V2 frames "write validators in any language" as an advantage. In practice, this means AICR becomes responsible for N language toolchains in CI, N dependency trees to scan for CVEs, N test frameworks with different quality standards, N linters with different code review expertise requirements, and no shared scaffolding to enforce unit test coverage.

V1 enforces quality through its registration framework — you can't register a check without a corresponding test function. The scaffolding script generates the check, test, and registration together. make test with -race catches regressions across all checks automatically.

V2's catalog is just a pointer to an image. Nothing enforces that the image has tests, handles edge cases correctly, or follows the exit-code protocol. A broken validator is only discovered at runtime.
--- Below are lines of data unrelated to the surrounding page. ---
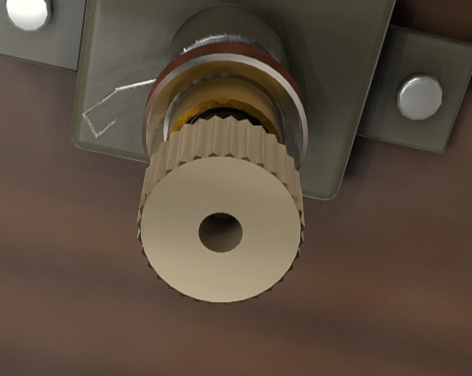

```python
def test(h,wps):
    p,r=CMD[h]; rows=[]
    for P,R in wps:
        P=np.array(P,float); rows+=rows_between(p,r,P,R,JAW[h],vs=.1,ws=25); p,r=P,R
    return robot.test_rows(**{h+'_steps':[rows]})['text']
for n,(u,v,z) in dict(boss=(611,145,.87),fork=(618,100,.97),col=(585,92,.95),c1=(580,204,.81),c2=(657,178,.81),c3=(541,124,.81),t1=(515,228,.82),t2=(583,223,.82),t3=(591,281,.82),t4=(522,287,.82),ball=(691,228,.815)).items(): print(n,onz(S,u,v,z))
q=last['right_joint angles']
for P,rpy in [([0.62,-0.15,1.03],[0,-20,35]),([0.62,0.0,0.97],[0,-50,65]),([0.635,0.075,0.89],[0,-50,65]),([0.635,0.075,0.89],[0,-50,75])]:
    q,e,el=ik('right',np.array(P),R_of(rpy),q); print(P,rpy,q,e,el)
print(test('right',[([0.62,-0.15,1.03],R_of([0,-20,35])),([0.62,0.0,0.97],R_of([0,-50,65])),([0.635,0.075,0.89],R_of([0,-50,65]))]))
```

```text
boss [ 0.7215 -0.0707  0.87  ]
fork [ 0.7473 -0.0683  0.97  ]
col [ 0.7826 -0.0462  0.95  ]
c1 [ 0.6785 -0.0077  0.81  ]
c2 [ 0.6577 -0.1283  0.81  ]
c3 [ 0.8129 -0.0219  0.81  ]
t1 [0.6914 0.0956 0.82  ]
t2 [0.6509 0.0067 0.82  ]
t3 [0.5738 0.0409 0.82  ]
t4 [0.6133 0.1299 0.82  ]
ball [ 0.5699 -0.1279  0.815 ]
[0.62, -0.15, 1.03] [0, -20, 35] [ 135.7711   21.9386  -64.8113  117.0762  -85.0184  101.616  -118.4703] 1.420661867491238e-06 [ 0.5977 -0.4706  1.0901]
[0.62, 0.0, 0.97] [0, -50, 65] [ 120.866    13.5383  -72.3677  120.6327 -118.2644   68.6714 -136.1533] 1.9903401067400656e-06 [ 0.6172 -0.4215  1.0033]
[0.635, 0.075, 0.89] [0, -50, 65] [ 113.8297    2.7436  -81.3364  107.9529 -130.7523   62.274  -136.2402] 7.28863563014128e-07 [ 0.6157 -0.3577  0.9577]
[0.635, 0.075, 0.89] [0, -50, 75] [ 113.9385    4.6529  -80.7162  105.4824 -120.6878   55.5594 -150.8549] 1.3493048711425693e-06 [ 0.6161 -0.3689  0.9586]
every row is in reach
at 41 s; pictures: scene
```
V1's external validators: field already provides the "any language" escape hatch for users who truly need it — but the maintenance burden stays with the user, not AICR.
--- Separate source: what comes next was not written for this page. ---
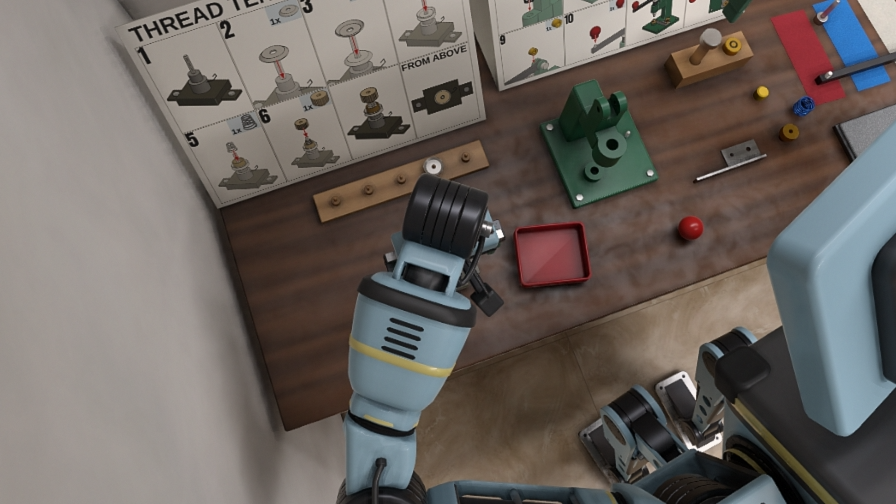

"Declarative Catalog" is Moving Layers, Not Simplifying

The ADR positions the catalog as simpler than V1's Go registration. In practice, adding a validator in V2 requires: write code (the example operator-health is Go using pkg/k8s/client), write a Dockerfile, build and publish the image to a registry, add an entry to catalog.yaml, and rebuild the aicr binary (since the catalog is //go:embed). That's more steps than V1, not fewer.

The catalog is cosmetically declarative but functionally compiled into the same binary.

Per-Validator Images Are an Operational Burden

V1 compiles all checks into one validator image (aicr-validator). V2 requires a separate OCI image per validator.

With N validators, that means N images to build and publish in CI, N base images to patch for CVEs, N image tags to keep in sync with the embedded catalog, N image pulls per validation run, and N images to mirror in air-gapped environments. As checks grow (10 deployment + 5 performance + 3 conformance), the maintenance cost scales linearly.

The example operator-health validator is Go code with the same dependencies as V1 checks — just wrapped in a separate Dockerfile and CI pipeline. It's the same work plus operational overhead.

Duplicate Infrastructure

V2 reimplements Job deployment, RBAC management, watch-based completion waiting, pod log capture, and cleanup in pkg/validatorv2/job/ rather than reusing pkg/validator/agent/ and pkg/k8s/pod/. This creates two parallel codepaths for the same Kubernetes operations.

Other Gaps

• No shared mode. 10 checks = 10 sequential Jobs with scheduling and image pull overhead each. V1 can batch them in one Job.
• No resume. V1 has determineStartPhase() for resuming from a failed phase. V2 starts from scratch.
• cluster-admin RBAC. V2 grants every validator pod full cluster admin. This violates the principle of least privilege — a validator that only needs to list Deployments in one namespace should not have permission to delete anything cluster-wide. V1 uses a scoped custom ClusterRole with minimum required permissions. Yes, scoped RBAC requires manual updates when a new check needs additional permissions, but that's a feature — it forces explicit review of what access each check actually needs.
• No E2E tests. V2's test plan shows [ ] E2E with real validator container image (post-merge).
• Hardcoded resource limits. 1 CPU, 1Gi for every validator, not configurable per check.

Suggestion

The V1 isolation branch addresses the fault isolation and BYO container problems within the existing architecture, without breaking recipe reproducibility or multiplying the image maintenance burden. The remaining V2 advantages (termination log, resource limits, three-layer timeouts) are incremental improvements that can be added to V1.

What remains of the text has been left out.